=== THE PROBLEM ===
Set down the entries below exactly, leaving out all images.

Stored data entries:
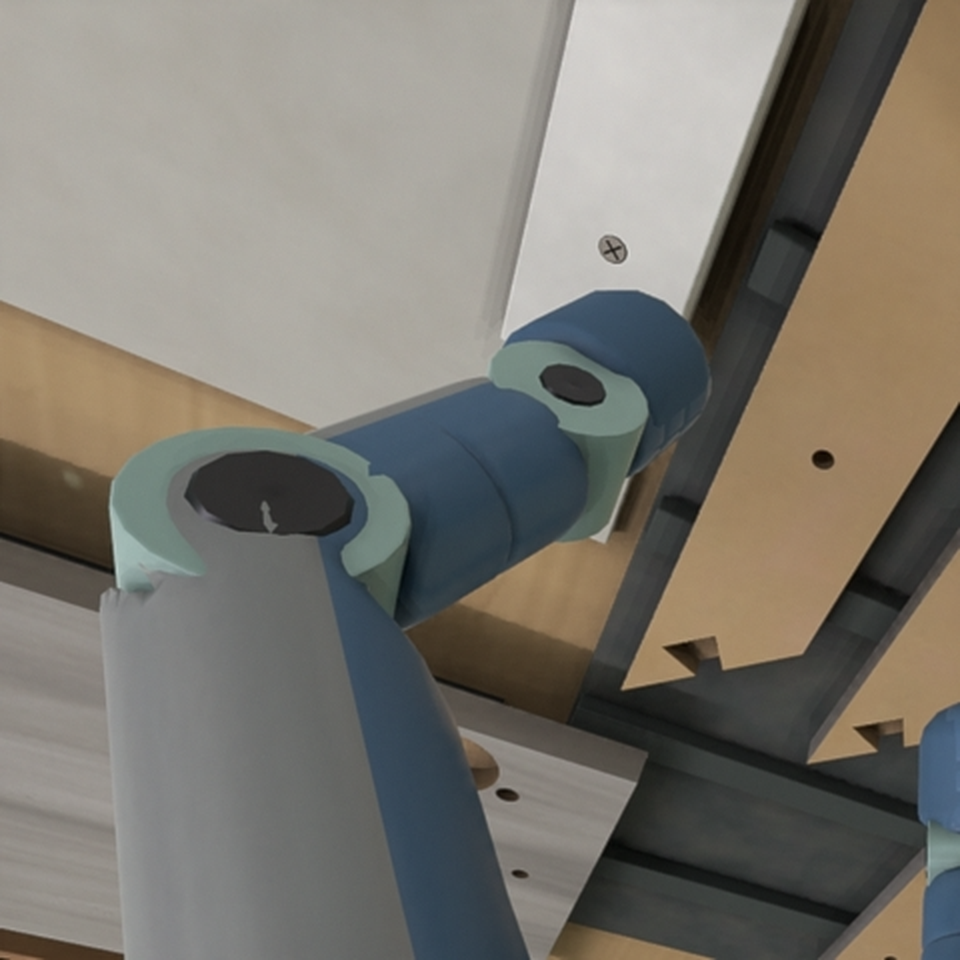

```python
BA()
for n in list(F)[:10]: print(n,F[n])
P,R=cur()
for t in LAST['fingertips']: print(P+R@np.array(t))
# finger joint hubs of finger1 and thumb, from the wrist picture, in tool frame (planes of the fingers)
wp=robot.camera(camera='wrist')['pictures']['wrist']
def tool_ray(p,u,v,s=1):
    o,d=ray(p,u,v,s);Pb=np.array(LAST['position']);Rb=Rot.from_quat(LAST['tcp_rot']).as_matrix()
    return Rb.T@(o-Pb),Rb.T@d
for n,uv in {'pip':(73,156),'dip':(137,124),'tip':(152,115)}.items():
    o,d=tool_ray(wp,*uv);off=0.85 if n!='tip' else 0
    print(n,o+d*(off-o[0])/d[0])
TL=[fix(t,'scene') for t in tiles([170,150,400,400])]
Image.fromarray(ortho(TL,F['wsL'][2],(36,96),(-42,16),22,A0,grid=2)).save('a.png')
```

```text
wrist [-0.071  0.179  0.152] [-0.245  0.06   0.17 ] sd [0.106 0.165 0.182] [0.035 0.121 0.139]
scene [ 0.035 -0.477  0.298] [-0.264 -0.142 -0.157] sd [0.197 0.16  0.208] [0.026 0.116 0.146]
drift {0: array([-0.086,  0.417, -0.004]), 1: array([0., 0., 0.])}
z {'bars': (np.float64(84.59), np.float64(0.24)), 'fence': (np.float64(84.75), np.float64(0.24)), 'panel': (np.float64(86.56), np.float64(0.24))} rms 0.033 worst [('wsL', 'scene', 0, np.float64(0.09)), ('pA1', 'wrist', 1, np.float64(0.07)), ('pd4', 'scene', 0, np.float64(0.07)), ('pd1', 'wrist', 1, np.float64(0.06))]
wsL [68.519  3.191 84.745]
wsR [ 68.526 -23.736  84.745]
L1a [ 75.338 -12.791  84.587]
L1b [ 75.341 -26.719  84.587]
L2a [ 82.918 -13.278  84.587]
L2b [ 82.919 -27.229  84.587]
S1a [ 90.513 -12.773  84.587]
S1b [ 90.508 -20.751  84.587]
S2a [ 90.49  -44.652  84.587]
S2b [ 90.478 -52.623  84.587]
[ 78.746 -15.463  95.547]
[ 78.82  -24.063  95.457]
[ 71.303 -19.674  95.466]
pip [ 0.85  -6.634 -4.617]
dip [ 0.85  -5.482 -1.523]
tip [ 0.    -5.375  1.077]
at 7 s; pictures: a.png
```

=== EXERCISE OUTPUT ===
```python
BA()
for n in list(F)[:10]: print(n,F[n])
P,R=cur()
for t in LAST['fingertips']: print(P+R@np.array(t))
# finger joint hubs of finger1 and thumb, from the wrist picture, in tool frame (planes of the fingers)
wp=robot.camera(camera='wrist')['pictures']['wrist']
def tool_ray(p,u,v,s=1):
    o,d=ray(p,u,v,s);Pb=np.array(LAST['position']);Rb=Rot.from_quat(LAST['tcp_rot']).as_matrix()
    return Rb.T@(o-Pb),Rb.T@d
for n,uv in {'pip':(73,156),'dip':(137,124),'tip':(152,115)}.items():
    o,d=tool_ray(wp,*uv);off=0.85 if n!='tip' else 0
    print(n,o+d*(off-o[0])/d[0])
TL=[fix(t,'scene') for t in tiles([170,150,400,400])]
Image.fromarray(ortho(TL,F['wsL'][2],(36,96),(-42,16),22,A0,grid=2)).save('a.png')
```

```text
wrist [-0.071  0.179  0.152] [-0.245  0.06   0.17 ] sd [0.106 0.165 0.182] [0.035 0.121 0.139]
scene [ 0.035 -0.477  0.298] [-0.264 -0.142 -0.157] sd [0.197 0.16  0.208] [0.026 0.116 0.146]
drift {0: array([-0.086,  0.417, -0.004]), 1: array([0., 0., 0.])}
z {'bars': (np.float64(84.59), np.float64(0.24)), 'fence': (np.float64(84.75), np.float64(0.24)), 'panel': (np.float64(86.56), np.float64(0.24))} rms 0.033 worst [('wsL', 'scene', 0, np.float64(0.09)), ('pA1', 'wrist', 1, np.float64(0.07)), ('pd4', 'scene', 0, np.float64(0.07)), ('pd1', 'wrist', 1, np.float64(0.06))]
wsL [68.519  3.191 84.745]
wsR [ 68.526 -23.736  84.745]
L1a [ 75.338 -12.791  84.587]
L1b [ 75.341 -26.719  84.587]
L2a [ 82.918 -13.278  84.587]
L2b [ 82.919 -27.229  84.587]
S1a [ 90.513 -12.773  84.587]
S1b [ 90.508 -20.751  84.587]
S2a [ 90.49  -44.652  84.587]
S2b [ 90.478 -52.623  84.587]
[ 78.746 -15.463  95.547]
[ 78.82  -24.063  95.457]
[ 71.303 -19.674  95.466]
pip [ 0.85  -6.634 -4.617]
dip [ 0.85  -5.482 -1.523]
tip [ 0.    -5.375  1.077]
at 7 s; pictures: a.png
```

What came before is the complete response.